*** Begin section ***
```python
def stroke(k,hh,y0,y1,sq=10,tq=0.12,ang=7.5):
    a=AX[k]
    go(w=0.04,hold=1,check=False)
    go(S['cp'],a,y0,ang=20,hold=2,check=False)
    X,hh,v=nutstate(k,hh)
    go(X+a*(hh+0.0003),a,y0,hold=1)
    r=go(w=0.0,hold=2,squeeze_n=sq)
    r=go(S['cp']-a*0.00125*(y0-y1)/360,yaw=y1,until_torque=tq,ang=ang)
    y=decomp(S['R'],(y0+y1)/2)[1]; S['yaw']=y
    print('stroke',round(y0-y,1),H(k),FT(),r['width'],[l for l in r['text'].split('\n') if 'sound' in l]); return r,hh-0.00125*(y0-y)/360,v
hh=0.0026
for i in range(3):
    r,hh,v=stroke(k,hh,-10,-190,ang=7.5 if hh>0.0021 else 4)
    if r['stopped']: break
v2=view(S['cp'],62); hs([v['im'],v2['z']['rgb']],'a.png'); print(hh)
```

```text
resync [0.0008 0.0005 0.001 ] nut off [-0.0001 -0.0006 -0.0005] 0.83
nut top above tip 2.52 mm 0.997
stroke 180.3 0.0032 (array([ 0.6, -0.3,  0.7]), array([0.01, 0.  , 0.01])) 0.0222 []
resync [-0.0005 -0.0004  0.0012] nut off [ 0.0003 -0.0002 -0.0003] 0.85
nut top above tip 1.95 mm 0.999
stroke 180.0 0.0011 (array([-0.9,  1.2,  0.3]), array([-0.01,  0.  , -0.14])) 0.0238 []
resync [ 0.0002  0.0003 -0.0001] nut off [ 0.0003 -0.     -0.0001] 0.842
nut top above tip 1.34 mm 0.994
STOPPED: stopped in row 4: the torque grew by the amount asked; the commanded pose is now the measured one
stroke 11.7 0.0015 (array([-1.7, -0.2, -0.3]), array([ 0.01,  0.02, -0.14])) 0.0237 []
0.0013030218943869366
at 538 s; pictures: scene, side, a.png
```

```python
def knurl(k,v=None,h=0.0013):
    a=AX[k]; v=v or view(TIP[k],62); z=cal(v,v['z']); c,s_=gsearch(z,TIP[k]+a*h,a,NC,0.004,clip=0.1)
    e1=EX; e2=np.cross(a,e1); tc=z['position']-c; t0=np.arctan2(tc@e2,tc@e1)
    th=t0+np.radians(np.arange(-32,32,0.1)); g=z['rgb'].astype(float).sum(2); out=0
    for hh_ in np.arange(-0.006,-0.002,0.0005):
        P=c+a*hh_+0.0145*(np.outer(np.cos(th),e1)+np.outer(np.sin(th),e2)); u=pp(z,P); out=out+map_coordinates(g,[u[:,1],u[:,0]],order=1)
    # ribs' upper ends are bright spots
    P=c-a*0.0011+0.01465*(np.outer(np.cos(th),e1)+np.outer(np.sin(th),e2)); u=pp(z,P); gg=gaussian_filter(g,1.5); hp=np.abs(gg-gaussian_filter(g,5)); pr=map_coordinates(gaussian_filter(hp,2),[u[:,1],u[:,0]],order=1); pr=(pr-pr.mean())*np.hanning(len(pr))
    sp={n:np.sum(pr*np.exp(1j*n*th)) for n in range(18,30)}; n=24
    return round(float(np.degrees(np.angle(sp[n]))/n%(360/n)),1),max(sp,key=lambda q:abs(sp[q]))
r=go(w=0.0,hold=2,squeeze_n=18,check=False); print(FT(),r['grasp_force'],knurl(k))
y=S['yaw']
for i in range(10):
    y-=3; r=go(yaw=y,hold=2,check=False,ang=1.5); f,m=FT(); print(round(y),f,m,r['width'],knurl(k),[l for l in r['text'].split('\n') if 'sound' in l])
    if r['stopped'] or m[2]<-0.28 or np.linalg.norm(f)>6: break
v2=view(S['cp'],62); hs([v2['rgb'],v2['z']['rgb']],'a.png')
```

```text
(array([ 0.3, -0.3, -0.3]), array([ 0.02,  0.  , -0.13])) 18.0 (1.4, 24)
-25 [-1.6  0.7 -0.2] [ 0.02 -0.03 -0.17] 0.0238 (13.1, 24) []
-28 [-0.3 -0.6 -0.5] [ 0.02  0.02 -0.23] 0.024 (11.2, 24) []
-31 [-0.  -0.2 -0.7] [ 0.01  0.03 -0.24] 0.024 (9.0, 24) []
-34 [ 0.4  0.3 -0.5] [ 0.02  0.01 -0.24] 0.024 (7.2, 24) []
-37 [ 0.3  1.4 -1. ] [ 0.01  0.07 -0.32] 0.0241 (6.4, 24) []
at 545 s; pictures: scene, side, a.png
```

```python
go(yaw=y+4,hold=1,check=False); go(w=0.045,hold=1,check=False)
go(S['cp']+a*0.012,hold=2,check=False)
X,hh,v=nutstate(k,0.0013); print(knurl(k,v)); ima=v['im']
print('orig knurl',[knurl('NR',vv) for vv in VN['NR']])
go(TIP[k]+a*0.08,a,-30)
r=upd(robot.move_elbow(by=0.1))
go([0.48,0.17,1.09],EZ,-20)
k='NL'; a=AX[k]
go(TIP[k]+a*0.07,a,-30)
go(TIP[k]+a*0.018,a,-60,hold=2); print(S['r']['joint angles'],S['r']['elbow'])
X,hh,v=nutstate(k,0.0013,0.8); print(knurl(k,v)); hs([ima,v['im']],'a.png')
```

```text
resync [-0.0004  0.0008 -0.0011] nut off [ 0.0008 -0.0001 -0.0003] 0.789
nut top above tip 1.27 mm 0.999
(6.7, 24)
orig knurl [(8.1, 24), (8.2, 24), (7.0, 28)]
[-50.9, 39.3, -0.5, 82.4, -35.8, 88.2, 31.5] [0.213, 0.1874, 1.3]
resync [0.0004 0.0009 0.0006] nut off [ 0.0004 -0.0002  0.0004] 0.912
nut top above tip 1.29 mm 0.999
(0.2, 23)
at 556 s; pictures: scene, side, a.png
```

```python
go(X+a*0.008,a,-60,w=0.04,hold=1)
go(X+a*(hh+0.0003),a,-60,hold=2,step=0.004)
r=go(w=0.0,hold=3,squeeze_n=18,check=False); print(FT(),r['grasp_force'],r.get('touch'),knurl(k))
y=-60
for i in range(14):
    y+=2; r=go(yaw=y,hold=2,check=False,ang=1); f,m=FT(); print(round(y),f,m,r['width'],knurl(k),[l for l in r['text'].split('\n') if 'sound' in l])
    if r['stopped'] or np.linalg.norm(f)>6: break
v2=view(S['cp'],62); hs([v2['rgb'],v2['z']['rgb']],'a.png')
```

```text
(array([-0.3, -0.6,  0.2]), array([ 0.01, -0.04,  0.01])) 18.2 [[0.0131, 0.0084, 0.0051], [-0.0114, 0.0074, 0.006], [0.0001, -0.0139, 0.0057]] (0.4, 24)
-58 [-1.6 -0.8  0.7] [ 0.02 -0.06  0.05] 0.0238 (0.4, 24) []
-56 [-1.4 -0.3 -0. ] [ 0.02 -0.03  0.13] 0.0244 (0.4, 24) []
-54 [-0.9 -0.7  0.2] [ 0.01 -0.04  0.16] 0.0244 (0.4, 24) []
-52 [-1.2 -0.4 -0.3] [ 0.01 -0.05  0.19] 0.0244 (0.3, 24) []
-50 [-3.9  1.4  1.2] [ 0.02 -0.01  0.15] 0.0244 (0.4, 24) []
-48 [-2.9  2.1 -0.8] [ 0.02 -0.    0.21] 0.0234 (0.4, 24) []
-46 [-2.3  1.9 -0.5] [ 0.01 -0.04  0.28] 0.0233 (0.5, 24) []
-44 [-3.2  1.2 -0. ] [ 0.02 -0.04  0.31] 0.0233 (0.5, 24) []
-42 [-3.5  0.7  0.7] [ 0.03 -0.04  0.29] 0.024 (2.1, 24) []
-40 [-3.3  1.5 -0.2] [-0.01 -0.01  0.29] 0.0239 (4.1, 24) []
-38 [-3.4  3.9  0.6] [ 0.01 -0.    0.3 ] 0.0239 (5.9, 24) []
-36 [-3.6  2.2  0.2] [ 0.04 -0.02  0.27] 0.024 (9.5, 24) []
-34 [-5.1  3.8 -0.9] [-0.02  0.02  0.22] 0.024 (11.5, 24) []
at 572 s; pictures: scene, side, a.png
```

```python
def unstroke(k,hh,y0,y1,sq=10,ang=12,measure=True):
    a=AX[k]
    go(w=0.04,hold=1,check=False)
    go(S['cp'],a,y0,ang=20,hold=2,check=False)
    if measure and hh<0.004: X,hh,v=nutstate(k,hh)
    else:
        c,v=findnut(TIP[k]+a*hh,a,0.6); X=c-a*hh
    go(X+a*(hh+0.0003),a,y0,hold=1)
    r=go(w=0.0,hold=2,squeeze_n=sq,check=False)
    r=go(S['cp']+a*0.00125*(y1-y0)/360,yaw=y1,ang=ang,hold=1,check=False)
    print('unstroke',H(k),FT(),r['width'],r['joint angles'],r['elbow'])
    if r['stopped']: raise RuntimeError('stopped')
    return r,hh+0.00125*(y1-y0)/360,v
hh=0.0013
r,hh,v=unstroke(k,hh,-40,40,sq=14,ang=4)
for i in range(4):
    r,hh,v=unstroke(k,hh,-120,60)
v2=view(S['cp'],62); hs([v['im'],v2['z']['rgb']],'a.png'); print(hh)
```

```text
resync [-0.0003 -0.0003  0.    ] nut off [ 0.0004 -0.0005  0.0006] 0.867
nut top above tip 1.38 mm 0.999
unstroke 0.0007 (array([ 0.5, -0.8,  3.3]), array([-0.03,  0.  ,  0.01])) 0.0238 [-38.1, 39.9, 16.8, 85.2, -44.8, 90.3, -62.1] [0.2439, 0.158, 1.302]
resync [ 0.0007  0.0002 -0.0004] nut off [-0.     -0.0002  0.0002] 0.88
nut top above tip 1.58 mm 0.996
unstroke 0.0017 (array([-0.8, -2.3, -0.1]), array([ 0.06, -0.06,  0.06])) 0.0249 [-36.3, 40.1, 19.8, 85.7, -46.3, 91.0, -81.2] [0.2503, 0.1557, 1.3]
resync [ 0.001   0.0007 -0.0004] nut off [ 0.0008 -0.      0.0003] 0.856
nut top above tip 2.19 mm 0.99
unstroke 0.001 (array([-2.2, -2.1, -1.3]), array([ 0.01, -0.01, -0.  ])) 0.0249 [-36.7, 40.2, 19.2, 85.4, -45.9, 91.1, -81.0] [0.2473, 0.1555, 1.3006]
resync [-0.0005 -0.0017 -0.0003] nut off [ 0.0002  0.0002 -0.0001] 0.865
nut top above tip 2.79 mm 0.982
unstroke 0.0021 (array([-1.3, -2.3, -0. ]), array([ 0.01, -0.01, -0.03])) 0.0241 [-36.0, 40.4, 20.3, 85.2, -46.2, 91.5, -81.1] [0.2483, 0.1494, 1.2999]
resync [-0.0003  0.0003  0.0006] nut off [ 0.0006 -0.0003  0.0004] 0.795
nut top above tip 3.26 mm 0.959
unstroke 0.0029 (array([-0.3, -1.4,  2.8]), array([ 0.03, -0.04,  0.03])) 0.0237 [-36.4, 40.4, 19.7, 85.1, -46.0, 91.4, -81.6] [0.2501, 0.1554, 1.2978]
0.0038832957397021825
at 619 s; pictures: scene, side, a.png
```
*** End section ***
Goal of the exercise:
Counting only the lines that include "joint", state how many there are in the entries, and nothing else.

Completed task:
2